“To Accept the Things I Cannot Change…”
The single challenge of life is change. We don’t like it, yet we know it is the only constant.
Every day we get up and . . . things have changed. Nothing is where we left it last night. Not the kids, not the dog, not the roses in the garden. Everything we had just so has shifted. Sometimes slightly, sometimes violently.
I read once about “continuity” in film making. It is the responsibility of the script supervisor on the set to see that continuity is maintained between takes. That is, the actors must be wearing the same clothes, wearing the same wristwatch, the same earrings. The wave of hair must be perfectly the same. The cigarette—or the candles—half-burnt in the last take must be exactly so in this one.
Many people spend a lot of time working like that to maintain the illusion of continuity.
We want to walk on stage each day and act as if nothing has changed. Even when we have been rocked by life-altering events, we feel a need to get our lives quickly back to some former state. This is not what we ordered. But, as Margaret Mitchell wrote in Gone With the Wind, “Life is under no obligation to give us what we expect.”

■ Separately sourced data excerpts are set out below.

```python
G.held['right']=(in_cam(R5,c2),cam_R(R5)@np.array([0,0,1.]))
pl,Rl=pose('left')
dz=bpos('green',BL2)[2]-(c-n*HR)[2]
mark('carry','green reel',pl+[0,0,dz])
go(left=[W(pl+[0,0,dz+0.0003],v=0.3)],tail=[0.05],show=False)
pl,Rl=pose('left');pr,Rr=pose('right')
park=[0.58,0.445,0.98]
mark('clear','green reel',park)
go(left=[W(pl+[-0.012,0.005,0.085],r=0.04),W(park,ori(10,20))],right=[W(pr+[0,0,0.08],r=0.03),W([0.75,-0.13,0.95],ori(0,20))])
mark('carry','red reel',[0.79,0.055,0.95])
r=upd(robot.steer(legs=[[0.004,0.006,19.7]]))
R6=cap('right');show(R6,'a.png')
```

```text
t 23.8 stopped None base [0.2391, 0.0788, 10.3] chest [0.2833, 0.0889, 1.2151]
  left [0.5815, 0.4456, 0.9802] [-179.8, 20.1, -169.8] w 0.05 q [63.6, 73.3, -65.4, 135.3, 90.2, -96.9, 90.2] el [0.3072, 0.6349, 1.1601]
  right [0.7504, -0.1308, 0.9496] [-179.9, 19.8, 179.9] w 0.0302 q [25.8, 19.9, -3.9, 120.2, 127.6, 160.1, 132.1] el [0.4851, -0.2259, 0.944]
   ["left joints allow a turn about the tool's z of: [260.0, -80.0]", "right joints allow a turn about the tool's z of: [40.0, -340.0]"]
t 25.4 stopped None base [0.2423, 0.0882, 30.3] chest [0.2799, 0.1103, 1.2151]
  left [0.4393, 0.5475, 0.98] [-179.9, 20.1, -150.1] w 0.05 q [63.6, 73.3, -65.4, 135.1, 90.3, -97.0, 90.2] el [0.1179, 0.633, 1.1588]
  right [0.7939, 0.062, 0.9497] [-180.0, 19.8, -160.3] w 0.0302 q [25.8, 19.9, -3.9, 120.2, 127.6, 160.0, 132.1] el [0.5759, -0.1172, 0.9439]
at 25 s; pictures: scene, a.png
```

That’s because the world is perpetually in flux. Spirituality has always helped people to understand the whirl of change—not to fight it, but to let it carry you along, trusting that God knows the end from the beginning, and every point along the way. Yet most religion is established precisely to assure people that everything they knew and loved yesterday—or fifty years ago—has not changed.
It takes a lot of work to keep that illusion going. Authentic faith, on the on the other hand, always leads us to a place of letting go. It doesn’t need to enforce “continuity.” It is at peace with all the changes and chances of this life because it is confident of the One who attends us at every moment.
John Muir, the American naturalist and explorer of the late 19th century, said it so beautifully. “Nature is ever at work building and pulling down, creating and destroying, keeping everything whirling and flowing, allowing no rest but in rhythmical motion, chasing everything in endless song out of one beautiful form into another.”
Caroline Oakes says
What a beautiful John Muir quote, along with the lovely connections throughout. Thank you, David.
Matt says
I get on my knees every morning in the shower and say the Serenity Prayer. Even now having the “serenity to accept the things I cannot change” is hard for me – oh sweet elusive serenity! But I am slowly mustering up the “courage to change the things I can” and while change is often inconvenient, man can it be satisfying!
I call it my Courage Prayer.
“Life is under no obligation to give us what we expect.” That is perfect. Good start to my day, thank you David.
Mary says
In my youth, my version was: God grant me the serenity to accept the things I cannot change; courage to change the things I cannot accept; and wisdom to know the difference.
I still like this version, but understand the subtle difference….
Margaret Anderson says
WOW!Another great page for your “book”.”God let us rest in your Changelessness as we sleep tonight”. I have to print the above, replies and all,and add it to my traveling prayers. Blessings, Mugsie
David says
Love that prayer, Mugsie. Thank you.